Ma tutto questo serve a poco, ed il popolo lo sa, per questo le piazze sono sempre più gremite di cittadini stanchi e arrabbiati, delusi e detronizzati del loro potere, essere cittadini di classe A.
Poco importa che il resto del mondo rida e ci derida, e non si limiti più al semplice sorriso – nella possibile forma del peccato giovanile di una senilità sempre più presente di questa classe dirigente – per quel partito della gnocca sempre in prima pagina sia nella cronaca che nella vita quotidiana del parlamento e/o dei bar – accomunati sempre più nella forma e nella triste sostanza – , ben avviata in questi ultimi anni alla sua dispotica imperialità che non pare vicina alla sua fine, perché in un aspetto le parole del capo del governo colgono il segno e non risultano parole al vento, il governo, questo governo, durerà perché dall’altra parte, l’opposizione, sarà ferma al sul credo partitico-politico, primarie primarie e ancora primarie.

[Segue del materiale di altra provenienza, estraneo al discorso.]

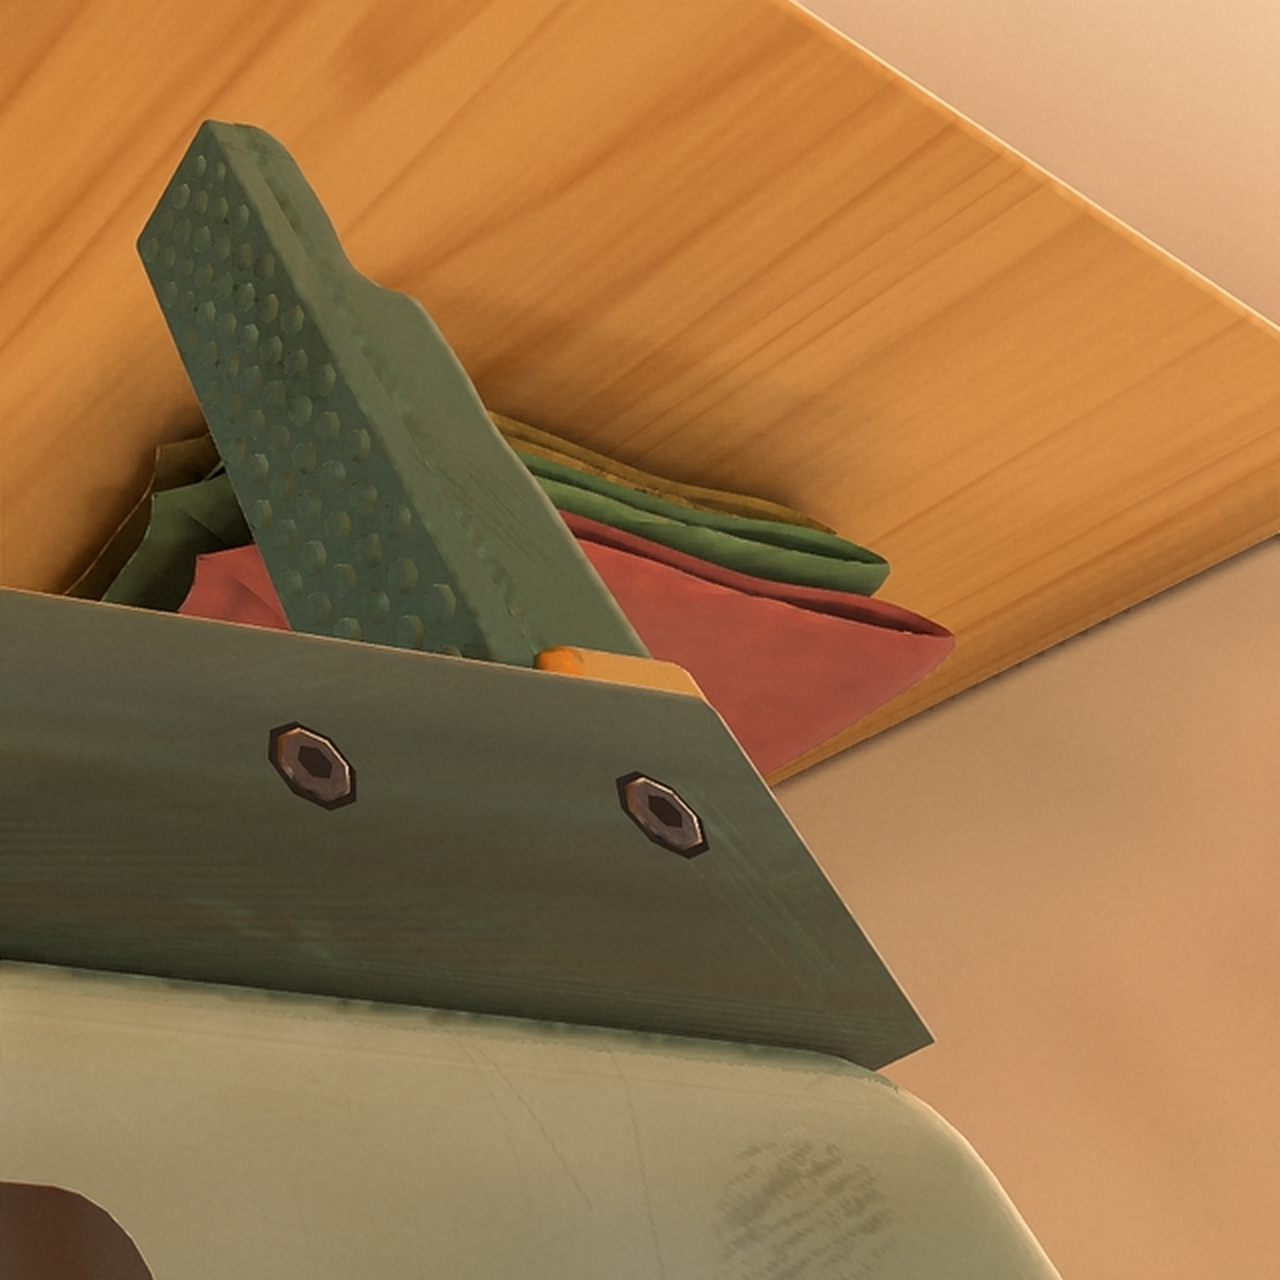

Intanto il popolo, quello vero, quello al quale se dici che domani piove la notte si prepara l’abito da pioggia, continua nella sua insana corsa verso una vita degna, e non più degna, perché costoro, quelli che pagano le tasse, quelli che vivono con ottocento mille euro al mese, ogni giorno si affacciano alla vita con la speranza che qualcosa cambi, e che cambi per davvero… perché loro non vogliono arrivare, forse non ci sanno arrivare, alla scelta fatta dai paesi del nord africa, né tanto meno vogliono fare la fine della Grecia; no, quel popolo, questo popolo, il suo popolo l’Italia lo deve recuperare, mettendo da parte parole insignificanti ed inutili.

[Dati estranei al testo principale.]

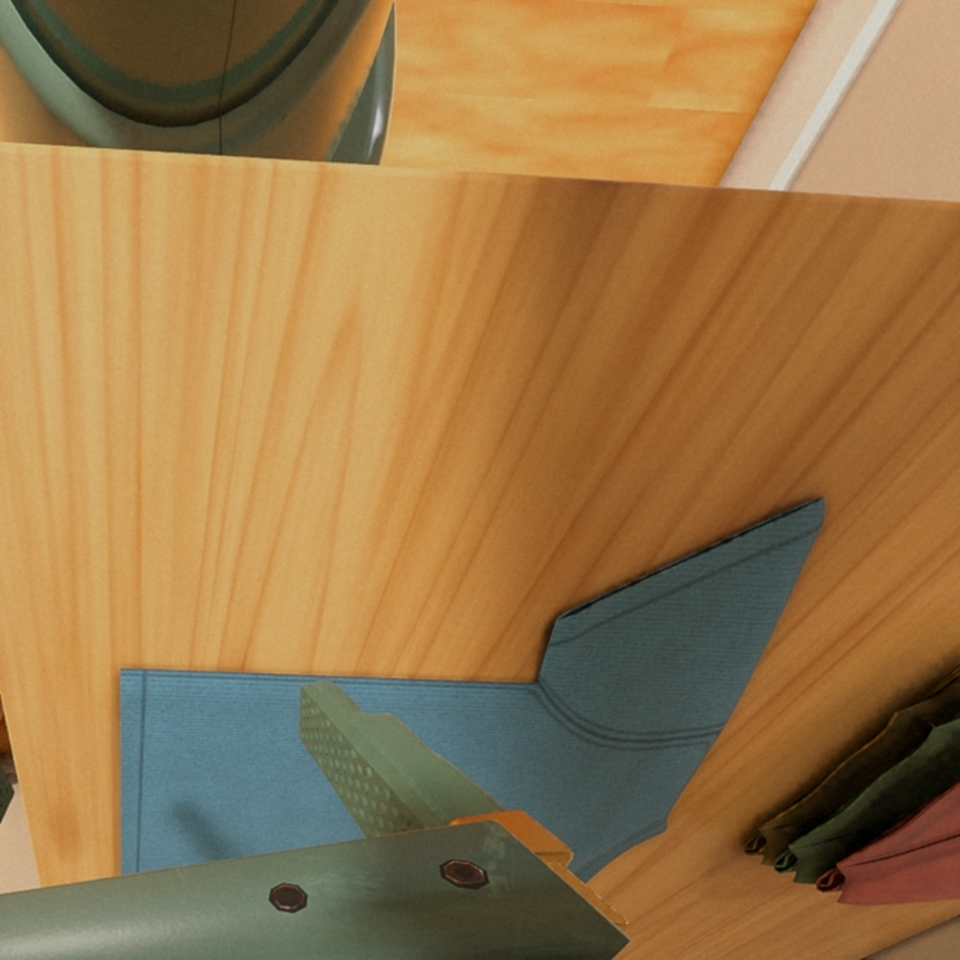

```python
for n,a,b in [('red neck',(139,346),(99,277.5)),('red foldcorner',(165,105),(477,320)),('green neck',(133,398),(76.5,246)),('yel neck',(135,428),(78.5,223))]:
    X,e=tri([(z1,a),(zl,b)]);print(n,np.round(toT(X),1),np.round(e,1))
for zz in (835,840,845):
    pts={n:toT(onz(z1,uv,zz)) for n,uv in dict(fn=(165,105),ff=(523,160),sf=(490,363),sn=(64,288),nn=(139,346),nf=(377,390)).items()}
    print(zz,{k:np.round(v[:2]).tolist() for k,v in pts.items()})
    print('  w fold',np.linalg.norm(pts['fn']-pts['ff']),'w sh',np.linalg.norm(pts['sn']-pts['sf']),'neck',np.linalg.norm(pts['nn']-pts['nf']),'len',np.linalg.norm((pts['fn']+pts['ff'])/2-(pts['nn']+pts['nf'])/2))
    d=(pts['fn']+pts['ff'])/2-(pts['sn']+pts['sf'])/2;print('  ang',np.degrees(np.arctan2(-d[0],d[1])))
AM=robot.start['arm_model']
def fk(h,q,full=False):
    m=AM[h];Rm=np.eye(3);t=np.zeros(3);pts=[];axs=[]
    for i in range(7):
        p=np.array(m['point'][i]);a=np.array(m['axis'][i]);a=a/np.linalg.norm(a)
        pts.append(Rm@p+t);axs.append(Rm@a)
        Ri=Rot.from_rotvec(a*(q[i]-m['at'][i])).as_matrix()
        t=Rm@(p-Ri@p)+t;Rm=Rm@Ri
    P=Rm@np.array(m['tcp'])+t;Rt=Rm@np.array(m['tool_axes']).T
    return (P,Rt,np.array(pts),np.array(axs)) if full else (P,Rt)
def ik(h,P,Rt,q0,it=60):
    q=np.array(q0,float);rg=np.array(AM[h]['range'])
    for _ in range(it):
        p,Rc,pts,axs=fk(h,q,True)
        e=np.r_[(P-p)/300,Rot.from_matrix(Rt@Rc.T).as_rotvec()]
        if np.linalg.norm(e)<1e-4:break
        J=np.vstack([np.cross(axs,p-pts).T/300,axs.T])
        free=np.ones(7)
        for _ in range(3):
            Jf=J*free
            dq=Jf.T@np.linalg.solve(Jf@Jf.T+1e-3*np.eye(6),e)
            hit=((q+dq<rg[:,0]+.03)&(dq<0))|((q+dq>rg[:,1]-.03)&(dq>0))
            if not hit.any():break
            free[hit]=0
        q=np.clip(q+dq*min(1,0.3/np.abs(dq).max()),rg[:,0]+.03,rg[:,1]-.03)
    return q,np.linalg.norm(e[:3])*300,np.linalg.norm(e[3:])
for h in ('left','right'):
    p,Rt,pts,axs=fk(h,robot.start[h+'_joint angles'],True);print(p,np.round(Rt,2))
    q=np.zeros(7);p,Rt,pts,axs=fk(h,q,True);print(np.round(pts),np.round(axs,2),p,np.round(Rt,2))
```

Il valore di una parola non sta nella sua forma, ma nell’effetto che questa produce in chi l’ascolta, creando illusioni, idee, pensieri, creando uno status che fa di quelle parole il senso intimo del suo credo, una sorta di DNA che si interpone fra l’assoluta coscienza individuale e l’altrettanto assoluta coscienza sociale, in un amalgama saturo di libertà; quella libertà come valore unico e insindacabile di ogni soggetto, cittadino, persona.
E questa non potrà essere semplice utopia da bar!

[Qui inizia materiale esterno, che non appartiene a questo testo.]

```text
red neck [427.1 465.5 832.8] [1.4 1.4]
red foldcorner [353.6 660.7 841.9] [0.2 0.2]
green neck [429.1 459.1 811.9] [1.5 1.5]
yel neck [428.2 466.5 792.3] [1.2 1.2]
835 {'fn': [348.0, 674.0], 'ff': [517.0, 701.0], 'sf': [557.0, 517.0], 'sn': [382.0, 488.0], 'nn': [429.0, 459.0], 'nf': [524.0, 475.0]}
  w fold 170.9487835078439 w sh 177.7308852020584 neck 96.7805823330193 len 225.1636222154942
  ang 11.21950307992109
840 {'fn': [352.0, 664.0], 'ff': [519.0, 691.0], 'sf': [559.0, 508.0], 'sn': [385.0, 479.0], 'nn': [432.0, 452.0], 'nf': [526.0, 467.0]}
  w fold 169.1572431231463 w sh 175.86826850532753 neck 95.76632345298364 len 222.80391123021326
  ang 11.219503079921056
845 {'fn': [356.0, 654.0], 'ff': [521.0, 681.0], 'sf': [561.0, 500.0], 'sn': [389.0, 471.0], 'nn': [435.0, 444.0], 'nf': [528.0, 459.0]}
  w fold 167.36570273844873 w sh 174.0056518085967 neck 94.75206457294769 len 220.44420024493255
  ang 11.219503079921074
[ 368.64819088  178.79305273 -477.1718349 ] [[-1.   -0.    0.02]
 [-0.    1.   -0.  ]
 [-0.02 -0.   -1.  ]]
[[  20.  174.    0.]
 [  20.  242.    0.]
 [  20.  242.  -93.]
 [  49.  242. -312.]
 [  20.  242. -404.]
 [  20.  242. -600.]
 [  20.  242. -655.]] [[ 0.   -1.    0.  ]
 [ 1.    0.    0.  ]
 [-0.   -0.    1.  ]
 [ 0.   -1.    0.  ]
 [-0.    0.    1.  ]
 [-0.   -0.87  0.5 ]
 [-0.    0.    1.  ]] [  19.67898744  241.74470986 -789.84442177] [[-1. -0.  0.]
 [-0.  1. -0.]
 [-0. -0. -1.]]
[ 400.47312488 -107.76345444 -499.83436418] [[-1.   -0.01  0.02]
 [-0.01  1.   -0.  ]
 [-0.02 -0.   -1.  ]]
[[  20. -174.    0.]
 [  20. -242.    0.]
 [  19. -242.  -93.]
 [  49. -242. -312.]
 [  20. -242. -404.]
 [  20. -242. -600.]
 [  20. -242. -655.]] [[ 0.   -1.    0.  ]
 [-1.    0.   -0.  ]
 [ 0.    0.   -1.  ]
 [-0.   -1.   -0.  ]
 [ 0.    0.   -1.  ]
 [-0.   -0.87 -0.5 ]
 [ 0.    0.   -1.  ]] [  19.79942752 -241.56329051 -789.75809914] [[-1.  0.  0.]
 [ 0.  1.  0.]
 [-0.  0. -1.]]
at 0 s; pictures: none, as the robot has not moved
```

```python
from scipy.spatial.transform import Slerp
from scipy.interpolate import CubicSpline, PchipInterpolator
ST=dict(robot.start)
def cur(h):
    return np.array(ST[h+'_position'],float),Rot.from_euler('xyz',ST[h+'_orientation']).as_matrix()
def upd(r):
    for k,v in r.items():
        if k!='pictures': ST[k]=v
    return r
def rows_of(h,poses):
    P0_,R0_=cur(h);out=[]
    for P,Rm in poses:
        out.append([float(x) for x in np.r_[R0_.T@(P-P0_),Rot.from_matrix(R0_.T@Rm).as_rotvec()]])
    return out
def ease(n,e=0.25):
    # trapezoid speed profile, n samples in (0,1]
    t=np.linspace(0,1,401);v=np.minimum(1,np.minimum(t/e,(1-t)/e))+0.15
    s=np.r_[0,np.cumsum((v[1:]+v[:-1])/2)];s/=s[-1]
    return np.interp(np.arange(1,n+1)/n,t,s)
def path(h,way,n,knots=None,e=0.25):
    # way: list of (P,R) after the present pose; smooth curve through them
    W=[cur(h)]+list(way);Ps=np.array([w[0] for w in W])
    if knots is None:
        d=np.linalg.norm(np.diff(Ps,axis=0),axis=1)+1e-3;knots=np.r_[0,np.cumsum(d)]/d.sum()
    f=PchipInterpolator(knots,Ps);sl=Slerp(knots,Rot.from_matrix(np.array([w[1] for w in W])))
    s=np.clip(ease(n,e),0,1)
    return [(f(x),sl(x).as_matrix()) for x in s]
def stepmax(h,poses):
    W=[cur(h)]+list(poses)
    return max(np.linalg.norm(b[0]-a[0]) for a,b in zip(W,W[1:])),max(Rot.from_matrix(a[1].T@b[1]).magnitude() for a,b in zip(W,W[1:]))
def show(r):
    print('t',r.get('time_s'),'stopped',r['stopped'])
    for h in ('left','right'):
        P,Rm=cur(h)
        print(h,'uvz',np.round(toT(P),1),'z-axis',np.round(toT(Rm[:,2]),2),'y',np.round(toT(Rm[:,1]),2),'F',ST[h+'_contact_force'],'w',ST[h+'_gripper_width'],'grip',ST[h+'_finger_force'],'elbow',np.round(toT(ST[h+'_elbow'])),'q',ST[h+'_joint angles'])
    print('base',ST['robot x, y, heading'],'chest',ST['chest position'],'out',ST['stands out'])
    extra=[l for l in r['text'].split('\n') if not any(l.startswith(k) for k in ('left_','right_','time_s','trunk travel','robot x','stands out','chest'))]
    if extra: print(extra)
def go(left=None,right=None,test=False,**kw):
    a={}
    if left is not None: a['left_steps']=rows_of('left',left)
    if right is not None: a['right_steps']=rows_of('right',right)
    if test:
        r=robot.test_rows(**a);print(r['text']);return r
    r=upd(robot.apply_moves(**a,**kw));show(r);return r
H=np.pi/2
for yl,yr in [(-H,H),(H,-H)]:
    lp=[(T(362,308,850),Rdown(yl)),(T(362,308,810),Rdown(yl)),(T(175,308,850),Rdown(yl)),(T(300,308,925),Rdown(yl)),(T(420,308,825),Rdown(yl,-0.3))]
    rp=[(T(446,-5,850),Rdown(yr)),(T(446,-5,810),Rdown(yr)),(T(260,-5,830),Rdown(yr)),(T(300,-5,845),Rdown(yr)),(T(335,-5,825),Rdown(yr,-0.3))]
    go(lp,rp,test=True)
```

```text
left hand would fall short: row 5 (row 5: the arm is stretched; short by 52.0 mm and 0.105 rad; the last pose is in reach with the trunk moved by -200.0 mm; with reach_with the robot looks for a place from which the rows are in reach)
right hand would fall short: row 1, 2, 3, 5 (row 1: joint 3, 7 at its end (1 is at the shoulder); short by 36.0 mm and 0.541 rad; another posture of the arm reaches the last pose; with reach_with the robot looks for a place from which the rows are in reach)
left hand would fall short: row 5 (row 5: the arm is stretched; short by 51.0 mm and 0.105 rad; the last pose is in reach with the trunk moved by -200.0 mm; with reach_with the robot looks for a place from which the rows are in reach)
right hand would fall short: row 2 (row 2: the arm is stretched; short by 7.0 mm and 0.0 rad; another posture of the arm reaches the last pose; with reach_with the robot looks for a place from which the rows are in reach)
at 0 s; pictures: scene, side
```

Da questa sinergia potrà ri-nascere la credenza del cittadino verso i suoi politici, oggi sempre più politicanti e business man dove l’abito è solo lo specchio per le allodole di tempi andati e desueti, fra le rovine di un impero, quello romano, che ha lasciato a noi, nuovi residenti, le macerie o le reliquie di fasti che queste maleodoranti parole sviliscono sempre più.
Il partito della gnocca forse sarà solo una provocazione mediatica di questo instabile governo, resta il fatto che “Senza t-shirt sono ancora meglio” pare davvero il credo primo di questo vetusto governante.
La soluzione, quale che sia, questo paese ancora non l’ha trovata. E Roma brucia.